Когда, в конце концов, мне прислали 105-ю дивизию, то, во-первых, было уже поздно, а во-вторых, дивизия эта, ополченская, при первом же напоре противника отступила так поспешно, что только отягчила наше положение.
Между тем противник спешно стягивал со всех сторон подкрепления. На схеме австрийского официального описания войны впоследствии я увидел по крайней мере 15 полков, действовавших против моего фронта, не считая всяких сборных команд. Постепенно сжималось австро-германское кольцо вокруг прорвавшихся дивизий. Полк. Марков, занимавший выдвинутое положение у Яблонки, по телефону докладывал мне:
— Очень оригинальное положение. Веду бой на все четыре стороны. Так трудно, что даже весело!

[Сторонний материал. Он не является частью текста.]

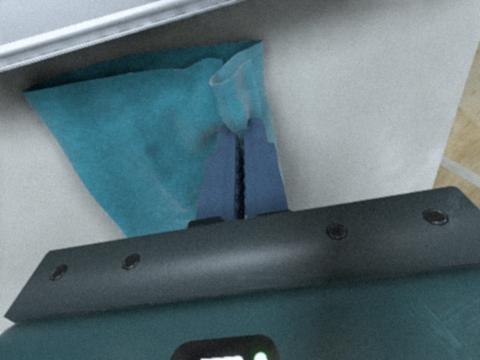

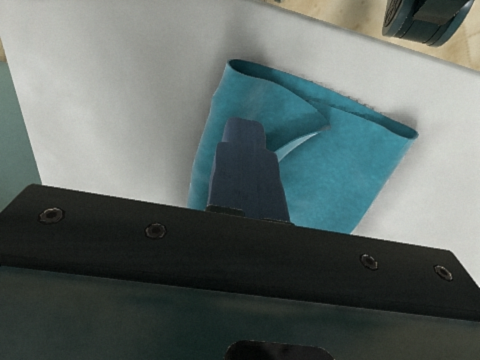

Теперь, с некоторой уже «исторической перспективы», взирая на эти далекие события, испытываю все то же чувство глубокого умиления и гордости перед неугасимым воинским духом, доблестью и самоотверженным патриотизмом моих соратников по Железной дивизии.
Не только Маркову, но и всей дивизии в течение двух суток (20 и 21 окт.) пришлось драться фронтом на все четыре стороны. И не только паники, ни малейшего падения духом, ни малейшего колебания не было в рядах моих славных стрелков.
К утру 22 окт., распоряжением командира корпуса, дивизия была отведена к с. Комарово.
Прорыв был ликвидирован, не принеся нам пользы…
Усилившийся противник еще в продолжение 2-х недель вел бесплодные атаки против Чарторийского фронта, неизменно отбиваемые русскими войсками. Железная дивизия в последний раз, 9 ноября, переходила всем своим фронтом в контратаку, разбив австро-германцев и нанеся им большой урон. Всего за Чарторийскую операцию мы взяли нераненых пленных 8½ тысяч.
С половины ноября на нашем фронте наступило полное затишье, длившееся до весны 1916 года. Первый наш отдых от начала войны.
Итак, поставленная 8-й армии тактическая задача была выполнена: мы прочно утвердились на Стыри. Но Ставка и штаб главнокомандующего обратили внимание на то, что были упущены неожиданно открывшиеся стратегические возможности. Следовательно, надо было найти виновного. И тут опять сказались некоторые характерные черты Брусилова. Историю нашего прорыва в своих записках он излагает так:
«Два соседа, корпусные командиры, 30-го и 40-го, сговориться не сумели и только друг на друга жаловались. Виновного в нерешительности (!) командира 40-го корпуса (ген. Воронин) пришлось сместить, но время было упущено, германцы успели прислать серьезную поддержку своим разбитым частям».
Таким образом, ген. Воронин, войска которого вторглись глубоко в неприятельское расположение и этим создали, неиспользованную свыше, возможность, был отрешен от командования, а ген. Заиончковский, не исполнивший приказа и не тронувшийся с места во все время прорыва, остался безнаказанным.
* * *
5-го сентября Государь назначил вел. кн. Николая Николаевича главнокомандующим на Кавказ и сам вступил в верховное командование российскими вооруженными силами. Этому предшествовали безрезультатные попытки целого ряда политических деятелей, в том числе и письменное обращение восьми министров, предостеречь Царя от опасного шага. Мотивами выставлялась прежде всего трудность совмещения управления государством и военного командования. Оппозиционные министры докладывали, что при таком решении Государя и особенно принимая во внимание отсутствие какой-либо правительственной программы по общей политике и коренное расхождение их во взглядах с председателем Совета министров Горемыкиным[ 88], они «теряют веру и возможность служить с пользой ему (Царю) и родине». Другим официальным мотивом был — риск брать на себя полную ответственность за армию в тяжкий период ее неудач.
А мотивы, волновавшие очень многих, но не высказываемые официально, были — страх, что отсутствие военных знаний и опыта у нового Верховного главнокомандующего осложнят и без того трудное положение армии, и опасение, что на ней отразится влияние Распутина[ 89].
Знаменательному акту предшествовали следующие обстоятельства.
Императрица Александра Федоровна совершенно без всяких оснований заподозрила вел. кн. Николая Николаевича, человека не только абсолютно лояльного к Государю, но и с некоторым мистицизмом относившегося к легитимной монархии, в желании вредить Николаю II и даже узурпировать его власть. Ныне стали достоянием гласности ее письма, в которых Государыня десятки раз, с настойчивостью и страстностью, поистине болезненными, предупреждает мужа о грозящей ему со стороны Николая Николаевича, опасности.